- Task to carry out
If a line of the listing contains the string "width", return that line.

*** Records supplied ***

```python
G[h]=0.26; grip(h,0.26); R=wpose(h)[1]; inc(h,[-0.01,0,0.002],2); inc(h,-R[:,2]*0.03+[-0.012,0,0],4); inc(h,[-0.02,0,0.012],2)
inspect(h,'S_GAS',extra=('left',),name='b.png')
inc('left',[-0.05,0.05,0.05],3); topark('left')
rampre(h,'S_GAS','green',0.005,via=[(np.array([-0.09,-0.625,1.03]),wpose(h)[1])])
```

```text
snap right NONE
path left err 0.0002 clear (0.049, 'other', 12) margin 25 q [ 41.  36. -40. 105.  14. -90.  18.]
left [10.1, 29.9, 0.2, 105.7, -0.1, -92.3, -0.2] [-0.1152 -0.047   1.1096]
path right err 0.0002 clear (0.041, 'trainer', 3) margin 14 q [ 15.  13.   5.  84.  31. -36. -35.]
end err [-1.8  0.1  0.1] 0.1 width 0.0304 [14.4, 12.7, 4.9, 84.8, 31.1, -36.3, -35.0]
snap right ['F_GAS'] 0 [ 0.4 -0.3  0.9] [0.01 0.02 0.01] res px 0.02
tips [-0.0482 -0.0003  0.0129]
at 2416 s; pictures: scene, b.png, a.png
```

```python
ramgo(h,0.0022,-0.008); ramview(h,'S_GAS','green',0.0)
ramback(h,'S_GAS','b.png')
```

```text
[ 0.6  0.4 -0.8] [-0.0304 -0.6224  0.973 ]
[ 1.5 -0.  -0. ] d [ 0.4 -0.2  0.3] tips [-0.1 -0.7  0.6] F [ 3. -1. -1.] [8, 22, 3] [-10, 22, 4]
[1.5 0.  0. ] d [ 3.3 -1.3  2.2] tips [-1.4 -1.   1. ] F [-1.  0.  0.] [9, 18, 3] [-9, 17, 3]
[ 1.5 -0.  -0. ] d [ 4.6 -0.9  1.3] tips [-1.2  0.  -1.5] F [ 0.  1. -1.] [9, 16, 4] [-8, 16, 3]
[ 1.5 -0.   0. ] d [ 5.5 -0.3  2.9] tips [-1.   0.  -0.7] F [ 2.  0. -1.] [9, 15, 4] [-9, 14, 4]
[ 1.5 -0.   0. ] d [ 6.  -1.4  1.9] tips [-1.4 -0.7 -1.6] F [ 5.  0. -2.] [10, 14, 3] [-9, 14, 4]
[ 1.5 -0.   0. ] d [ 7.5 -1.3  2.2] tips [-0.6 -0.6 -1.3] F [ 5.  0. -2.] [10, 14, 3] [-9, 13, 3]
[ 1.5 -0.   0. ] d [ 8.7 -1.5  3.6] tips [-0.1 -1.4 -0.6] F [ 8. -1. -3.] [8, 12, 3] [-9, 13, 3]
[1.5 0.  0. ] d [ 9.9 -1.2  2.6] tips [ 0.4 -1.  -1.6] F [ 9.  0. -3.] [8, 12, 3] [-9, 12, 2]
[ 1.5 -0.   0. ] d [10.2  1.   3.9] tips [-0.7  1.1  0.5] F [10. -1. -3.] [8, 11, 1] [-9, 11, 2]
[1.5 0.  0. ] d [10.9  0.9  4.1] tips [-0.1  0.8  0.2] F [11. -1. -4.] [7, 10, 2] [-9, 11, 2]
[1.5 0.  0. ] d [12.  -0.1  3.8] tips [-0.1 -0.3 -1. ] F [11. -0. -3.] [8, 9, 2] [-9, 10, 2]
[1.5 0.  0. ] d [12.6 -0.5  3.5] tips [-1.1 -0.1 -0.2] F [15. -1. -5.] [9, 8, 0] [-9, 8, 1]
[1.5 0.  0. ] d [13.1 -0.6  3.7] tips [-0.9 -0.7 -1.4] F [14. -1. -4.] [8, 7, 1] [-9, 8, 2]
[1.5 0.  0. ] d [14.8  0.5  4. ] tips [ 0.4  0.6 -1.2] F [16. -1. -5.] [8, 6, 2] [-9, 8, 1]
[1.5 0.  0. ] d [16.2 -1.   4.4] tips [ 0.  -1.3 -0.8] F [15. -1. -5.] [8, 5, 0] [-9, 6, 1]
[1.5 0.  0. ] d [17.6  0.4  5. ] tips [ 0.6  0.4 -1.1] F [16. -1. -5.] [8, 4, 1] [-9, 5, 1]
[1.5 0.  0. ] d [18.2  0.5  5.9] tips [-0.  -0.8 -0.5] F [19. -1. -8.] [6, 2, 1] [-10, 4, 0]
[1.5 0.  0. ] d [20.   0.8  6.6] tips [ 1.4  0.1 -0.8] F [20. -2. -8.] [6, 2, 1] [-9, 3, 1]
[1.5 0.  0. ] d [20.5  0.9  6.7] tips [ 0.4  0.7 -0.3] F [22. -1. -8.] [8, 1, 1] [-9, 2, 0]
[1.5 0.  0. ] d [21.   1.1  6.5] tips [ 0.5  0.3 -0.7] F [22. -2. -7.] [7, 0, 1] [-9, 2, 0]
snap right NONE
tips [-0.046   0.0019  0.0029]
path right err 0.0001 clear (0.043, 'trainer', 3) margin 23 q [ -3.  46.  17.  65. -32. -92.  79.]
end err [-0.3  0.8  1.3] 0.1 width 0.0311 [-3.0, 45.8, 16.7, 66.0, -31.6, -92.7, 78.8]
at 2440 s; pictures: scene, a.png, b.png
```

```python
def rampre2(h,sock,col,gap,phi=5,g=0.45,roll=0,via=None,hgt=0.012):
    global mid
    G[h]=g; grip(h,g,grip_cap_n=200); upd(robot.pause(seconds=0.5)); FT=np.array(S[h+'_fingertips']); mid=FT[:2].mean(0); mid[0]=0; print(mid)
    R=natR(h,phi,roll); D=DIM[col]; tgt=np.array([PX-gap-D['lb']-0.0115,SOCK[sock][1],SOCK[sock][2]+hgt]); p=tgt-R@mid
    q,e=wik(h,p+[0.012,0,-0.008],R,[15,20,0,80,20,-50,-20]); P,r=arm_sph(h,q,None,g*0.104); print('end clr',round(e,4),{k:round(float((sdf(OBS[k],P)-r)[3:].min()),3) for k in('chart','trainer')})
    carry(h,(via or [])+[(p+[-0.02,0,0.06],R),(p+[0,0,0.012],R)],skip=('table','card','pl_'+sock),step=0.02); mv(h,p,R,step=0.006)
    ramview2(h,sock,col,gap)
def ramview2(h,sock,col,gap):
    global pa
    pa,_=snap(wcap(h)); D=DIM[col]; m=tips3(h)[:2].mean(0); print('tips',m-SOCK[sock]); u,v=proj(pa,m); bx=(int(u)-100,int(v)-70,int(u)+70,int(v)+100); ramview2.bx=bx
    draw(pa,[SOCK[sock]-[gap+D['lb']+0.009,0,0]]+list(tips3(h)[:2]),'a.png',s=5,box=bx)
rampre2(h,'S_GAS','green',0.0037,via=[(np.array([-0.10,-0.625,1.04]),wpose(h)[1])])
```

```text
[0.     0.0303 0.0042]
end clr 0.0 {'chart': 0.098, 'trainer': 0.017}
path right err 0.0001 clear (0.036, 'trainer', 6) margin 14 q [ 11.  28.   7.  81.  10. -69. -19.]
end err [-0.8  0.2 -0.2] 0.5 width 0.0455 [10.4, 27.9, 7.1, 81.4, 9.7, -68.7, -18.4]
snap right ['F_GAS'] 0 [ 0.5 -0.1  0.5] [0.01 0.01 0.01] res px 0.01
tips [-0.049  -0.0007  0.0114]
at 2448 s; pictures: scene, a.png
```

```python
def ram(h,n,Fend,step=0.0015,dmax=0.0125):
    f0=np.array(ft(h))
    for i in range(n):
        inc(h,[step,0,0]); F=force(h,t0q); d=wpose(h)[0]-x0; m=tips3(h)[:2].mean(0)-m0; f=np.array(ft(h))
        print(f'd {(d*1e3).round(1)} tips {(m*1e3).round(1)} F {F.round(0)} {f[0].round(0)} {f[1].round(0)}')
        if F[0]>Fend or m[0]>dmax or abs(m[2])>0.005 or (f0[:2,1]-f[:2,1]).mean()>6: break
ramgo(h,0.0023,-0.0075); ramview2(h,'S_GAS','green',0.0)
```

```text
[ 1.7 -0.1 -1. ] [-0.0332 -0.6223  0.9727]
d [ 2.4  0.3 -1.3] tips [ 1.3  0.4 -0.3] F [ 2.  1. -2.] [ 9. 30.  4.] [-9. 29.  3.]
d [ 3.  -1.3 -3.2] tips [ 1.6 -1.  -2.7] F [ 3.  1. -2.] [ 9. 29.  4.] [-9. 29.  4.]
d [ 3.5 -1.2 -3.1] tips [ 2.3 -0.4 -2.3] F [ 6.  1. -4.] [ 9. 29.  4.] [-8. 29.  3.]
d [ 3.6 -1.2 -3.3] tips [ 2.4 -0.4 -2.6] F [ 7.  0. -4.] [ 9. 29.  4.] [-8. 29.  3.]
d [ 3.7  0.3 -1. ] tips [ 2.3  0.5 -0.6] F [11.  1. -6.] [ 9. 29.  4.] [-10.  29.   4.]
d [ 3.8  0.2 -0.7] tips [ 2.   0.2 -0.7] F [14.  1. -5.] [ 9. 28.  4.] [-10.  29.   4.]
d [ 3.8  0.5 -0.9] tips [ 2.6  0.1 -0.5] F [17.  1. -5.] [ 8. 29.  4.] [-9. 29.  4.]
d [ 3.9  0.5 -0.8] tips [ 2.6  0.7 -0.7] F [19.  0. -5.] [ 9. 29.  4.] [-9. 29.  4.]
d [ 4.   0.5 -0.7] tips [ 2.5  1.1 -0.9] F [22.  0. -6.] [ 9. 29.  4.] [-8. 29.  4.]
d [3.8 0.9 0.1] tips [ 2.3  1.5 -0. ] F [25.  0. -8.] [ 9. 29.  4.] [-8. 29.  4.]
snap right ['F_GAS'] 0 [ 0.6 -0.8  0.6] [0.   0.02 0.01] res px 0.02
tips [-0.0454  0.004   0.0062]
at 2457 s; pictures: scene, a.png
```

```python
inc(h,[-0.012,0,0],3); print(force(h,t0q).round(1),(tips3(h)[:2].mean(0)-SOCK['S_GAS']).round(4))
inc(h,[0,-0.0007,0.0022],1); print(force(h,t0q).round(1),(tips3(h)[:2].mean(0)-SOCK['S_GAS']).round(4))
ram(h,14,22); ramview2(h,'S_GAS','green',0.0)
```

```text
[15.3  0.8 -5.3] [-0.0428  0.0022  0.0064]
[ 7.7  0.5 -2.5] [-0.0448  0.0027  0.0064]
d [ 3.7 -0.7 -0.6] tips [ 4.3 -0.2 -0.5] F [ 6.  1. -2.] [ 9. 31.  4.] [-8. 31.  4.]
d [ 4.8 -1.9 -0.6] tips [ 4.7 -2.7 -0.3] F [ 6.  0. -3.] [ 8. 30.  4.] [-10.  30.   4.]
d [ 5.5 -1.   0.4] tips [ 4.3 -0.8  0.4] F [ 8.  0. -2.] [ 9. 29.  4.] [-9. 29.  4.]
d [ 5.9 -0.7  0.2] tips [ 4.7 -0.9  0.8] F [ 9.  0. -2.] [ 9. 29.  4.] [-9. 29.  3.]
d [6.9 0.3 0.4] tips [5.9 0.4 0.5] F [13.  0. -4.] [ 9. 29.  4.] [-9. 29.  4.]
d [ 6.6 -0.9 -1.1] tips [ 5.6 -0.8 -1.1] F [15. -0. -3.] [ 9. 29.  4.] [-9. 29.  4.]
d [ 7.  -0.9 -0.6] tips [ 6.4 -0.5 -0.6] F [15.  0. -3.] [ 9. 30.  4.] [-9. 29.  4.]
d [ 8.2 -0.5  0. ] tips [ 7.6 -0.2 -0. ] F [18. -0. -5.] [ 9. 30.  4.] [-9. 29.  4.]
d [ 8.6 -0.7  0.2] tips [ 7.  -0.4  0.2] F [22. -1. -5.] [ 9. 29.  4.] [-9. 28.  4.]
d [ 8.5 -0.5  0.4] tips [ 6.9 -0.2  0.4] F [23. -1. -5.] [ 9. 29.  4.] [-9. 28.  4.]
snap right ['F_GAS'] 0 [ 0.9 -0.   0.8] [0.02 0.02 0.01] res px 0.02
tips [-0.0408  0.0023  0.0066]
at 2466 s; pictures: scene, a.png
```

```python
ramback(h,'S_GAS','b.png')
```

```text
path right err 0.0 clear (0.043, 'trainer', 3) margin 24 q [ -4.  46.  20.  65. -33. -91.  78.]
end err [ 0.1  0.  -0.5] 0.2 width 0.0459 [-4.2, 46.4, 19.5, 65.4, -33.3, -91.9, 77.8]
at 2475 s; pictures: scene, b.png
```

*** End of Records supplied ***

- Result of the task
end err [-1.8  0.1  0.1] 0.1 width 0.0304 [14.4, 12.7, 4.9, 84.8, 31.1, -36.3, -35.0]
end err [-0.3  0.8  1.3] 0.1 width 0.0311 [-3.0, 45.8, 16.7, 66.0, -31.6, -92.7, 78.8]
end err [-0.8  0.2 -0.2] 0.5 width 0.0455 [10.4, 27.9, 7.1, 81.4, 9.7, -68.7, -18.4]
end err [ 0.1  0.  -0.5] 0.2 width 0.0459 [-4.2, 46.4, 19.5, 65.4, -33.3, -91.9, 77.8]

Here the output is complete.